La Vierge Marie ne nous aime pas seulement émotionnellement, elle nous aime vraiment. Cela signifie que Son amour est pur et crée le bien . C’est facile de jouer sur les émotions. Les émotions sont très importantes aujourd’hui. Plus d’une fois, j’ai regardé les évangélistes américains où c’est le commerce qui prime. Et les gens écoutent. Je dis que c’est juste un jeu d’émotions : comment ils chantent, combien de personnes y travaillent. L’Évangile est-il vraiment là ?
Je me souviens, dit le père Glass, de la façon dont j’ai regardé l’un d’eux, ce qui s’y passait, comment les gens tombaient et comment on chantait. J’ai demandé : « Cette personne est-elle vraiment une servante de Dieu ? » Je ne veux juger personne, mais un jour, j’ai vu à la télévision que cette même personne avait une interprétation biblique. Soudain, on dit : « Les catholiques croient-ils que cette hostie est Jésus ? Quel genre de bêtise est-ce ! » Puis il a aussi parlé de la Vierge Marie. Dieu m’a donné la réponse quant à qui est réellement cette personne. Il ne joue que sur les émotions. C’est facile d’être simplement excité. Je dis aussi parfois quelque chose de très émotionnel, parce que nous sommes humains. Mais jouer avec les émotions humaines ne vient pas de Dieu.

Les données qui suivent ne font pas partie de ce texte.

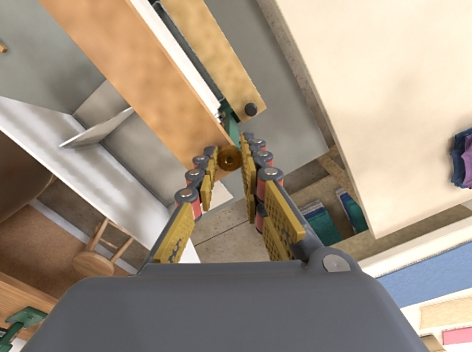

Il faut être particulièrement prudent quant à l’imposition des mains par les laïcs, qui est une pratique courante dans les réunions où le Saint-Esprit est appelé, mais qui peut être très dangereuse et ouvrir la porte à Satan.
Il y a de nombreux moments pour applaudir pendant les activités de l’église, mais pas pendant la messe.

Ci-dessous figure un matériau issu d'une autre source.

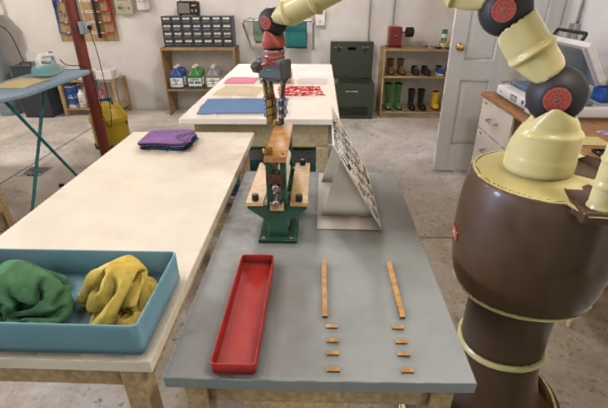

Dans l’Église, les occasions d’applaudir sont nombreuses : à la fin d’un catéchisme, pendant une pièce de théâtre religieuse ou pour reconnaître les efforts de ceux qui servent la communauté. Cependant, la Sainte Messe est un acte sacré où l’adoration de Dieu doit être au-dessus de toute expression humaine d’enthousiasme.

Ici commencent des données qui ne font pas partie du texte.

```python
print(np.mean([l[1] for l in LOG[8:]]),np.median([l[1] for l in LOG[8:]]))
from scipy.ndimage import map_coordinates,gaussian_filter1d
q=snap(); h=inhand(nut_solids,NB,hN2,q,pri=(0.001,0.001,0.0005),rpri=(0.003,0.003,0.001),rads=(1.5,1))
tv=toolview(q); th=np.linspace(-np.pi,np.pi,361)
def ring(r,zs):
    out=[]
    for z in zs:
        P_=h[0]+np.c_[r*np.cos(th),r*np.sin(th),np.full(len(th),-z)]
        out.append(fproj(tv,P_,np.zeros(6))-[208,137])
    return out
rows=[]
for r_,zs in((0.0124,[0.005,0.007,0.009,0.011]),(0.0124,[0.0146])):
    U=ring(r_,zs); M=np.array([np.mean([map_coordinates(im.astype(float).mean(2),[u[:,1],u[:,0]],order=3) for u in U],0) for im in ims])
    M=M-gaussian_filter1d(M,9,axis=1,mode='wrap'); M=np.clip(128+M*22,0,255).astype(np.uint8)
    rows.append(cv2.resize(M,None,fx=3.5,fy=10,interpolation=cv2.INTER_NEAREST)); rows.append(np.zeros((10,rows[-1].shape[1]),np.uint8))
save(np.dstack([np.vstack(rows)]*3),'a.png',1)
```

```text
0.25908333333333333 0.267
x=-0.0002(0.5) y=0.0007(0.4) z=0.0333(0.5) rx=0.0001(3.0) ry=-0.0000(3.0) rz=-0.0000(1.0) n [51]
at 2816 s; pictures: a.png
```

Saint Jean XXIII a clairement indiqué qu’il ne fallait pas applaudir à la messe, même pas pour saluer le Pape. Ses paroles étaient fortes : « Pas d’applaudissements dans la maison de Dieu. » La liturgie n’est pas un spectacle ou un événement social, mais le sacrifice du Christ rendu présent.
Si nous voulons exprimer notre gratitude ou notre joie, nous pouvons le faire en dehors du rituel. Au cours de la messe, la chose la plus appropriée est la prière, le silence respectueux et le chant liturgique. Donnons à Dieu le respect et l’adoration qu’il mérite, en nous rappelant que la messe est une rencontre avec le sacré et non avec le banal.
Padre Pio a expliqué quel était le problème avec le fait d’applaudir pendant la messe. « Au Calvaire, il y avait ceux qui applaudissaient à la mort du Christ : des soldats et des démons….»
« Le diable aime le bruit ; le Christ recherche le silence.» Saint Ambroise
« Mais toi, quand tu pries, retire-toi dans ta pièce la plus retirée, ferme la porte, et prie ton Père qui est présent dans le secret ; ton Père qui voit dans le secret te le rendra.» (Matthieu 6:6)
SI VOUS CHERCHEZ VRAIMENT DIEU, VOUS LE TROUVEREZ DANS LE SILENCE ET DANS LA PRIÈRE!